BIOSYNTHESIS OF ANTHRACYCLINE ANTIBIOTICS

蒽环类抗生素的生物合成

• 批准号: 3172998
• 负责人: CHARLES R HUTCHINSON
• 金额: $ 14.22万
• 依托单位: UNIVERSITY OF WISCONSIN-MADISON
• 依托单位国家: 美国
• 财政年份: 1986
• 资助国家: 美国
• 起止时间: 1986-09-01 至 1991-05-31
• 项目状态: 已结题
• 来源: https://reporter.nih.gov/project-details/3172998
• 关键词: Escherichia coli; Streptomyces; anthracyclines; antineoplastic antibiotics; bacterial genetics; biotechnology; biotransformation; endonuclease; enzyme structure; gene expression; gene mutation; genetic recombination; genetic transcription; genetic translation; mass spectrometry; molecular cloning; nuclear magnetic resonance spectroscopy; plasmids; radiotracer; structural genes; thin layer chromatography; tissue /cell culture; tritium; ultracentrifugation

This proposal requests continuation of our study of the biochemistry and genetics of anthracycline antibiotic biosynthesis for a five year period. During this time we will (i) isolate and study the properties of the socalled " aromatic polyketide synthases" and their structural genes, (ii) define the genetic and biochemical organization of anthracycline antibiotic biosynthetic pathways with special emphasis on their regulation at DNA, RNA and protein levels, and (iii) explore the possibilities for expressing Streptomyces genes in other actinomycetes and creating new anthracycline antibiotics by genetic engineering. The major project during this period will be a study of tetracenomycin C, and antitumor antibiotic produced by Streptomyces glaucescens. We will complete the cloning of the tcm genes then dissect the tcm gene cluster by standard techniques individual tcm genes. Their structures will be studied by nucleotide sequencing, S1 mapping, and other methods to locate the regulatory regions and transcriptional/translational start/stop sites. This information and the results of Northern hybridizations will be used to identify the transcriptional units within the tcm gene cluster. The enzymes catalyzing the formation of the aromatic polyketide intermediates of TcmC biosythesis will be overproduced by inserting their genes in suitable expression vectors to facilitate the study of their physical and biochemical properties. In this way we will establish information about the regulation of TcmC biosynthesis at the DNA, RNA and protein levels. Subsidiary projects will involve cloning the genes for the production of elloramycin, an analog of TcmC; using the tcm genes as probes for genes governing related biochemical pathways in Streptomyces; expressing the tcm genes in other actinomycetes; and exploring the possibilities for the construction of hybrid anthracyclines by genetic engineering.

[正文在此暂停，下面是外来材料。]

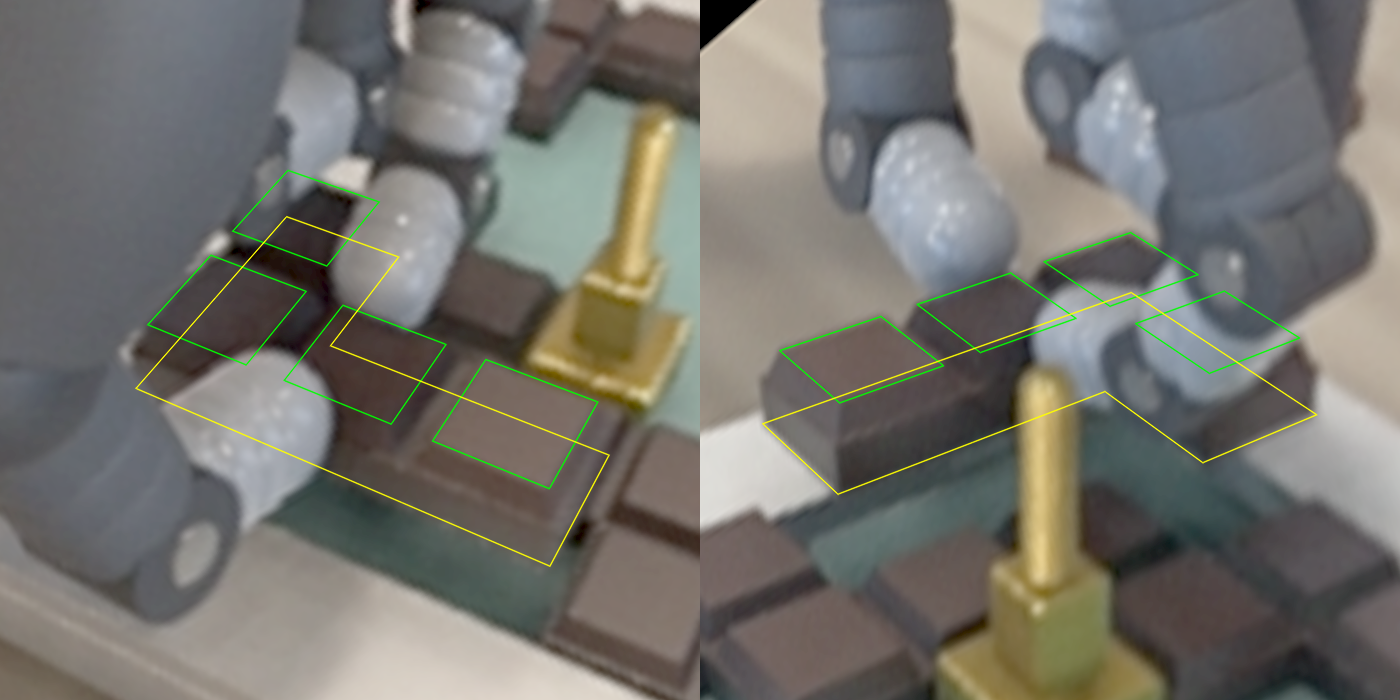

这项建议要求我们继续研究 蒽环类抗生素生物合成的生物化学和遗传学 为期五年。 在此期间，我们将（i）隔离和 研究所谓的“芳香聚酮”的性质 （ii）定义了遗传和结构基因， 蒽环类抗生素生物合成的生化组织 特别强调它们在DNA，RNA 和蛋白质水平，以及（iii）探索表达的可能性 链霉菌基因在其他放线菌和创造新的 蒽环类抗生素基因工程。 这一期间的主要项目将是研究 四环霉素C和由其生产的抗肿瘤抗生素 灰色链霉菌 我们将完成 然后按照标准对中药基因簇进行解剖， 技术个别中医药基因。 它们的结构将被研究 通过核苷酸测序、S1作图和其他方法， 定位调控区域和转录/翻译 启动/停止站点。 这些信息和北方的结果 杂交将用于鉴定转录单位 在TCM基因簇中。 酶催化 TcmC的芳族聚酮中间体的形成 生物合成将通过将它们的基因插入 合适的表达载体，以促进它们的研究。 物理和生物化学性质。 这样我们就能建立 关于TcmC生物合成调节的信息， DNA、RNA和蛋白质水平。 附属项目将包括克隆基因， 生产埃洛霉素，TcmC的类似物;使用tcm 作为控制相关生化途径基因探针的基因 在链霉菌中表达;在其他 放线菌;并探讨建设的可能性 用基因工程技术培育杂交蒽环类抗生素。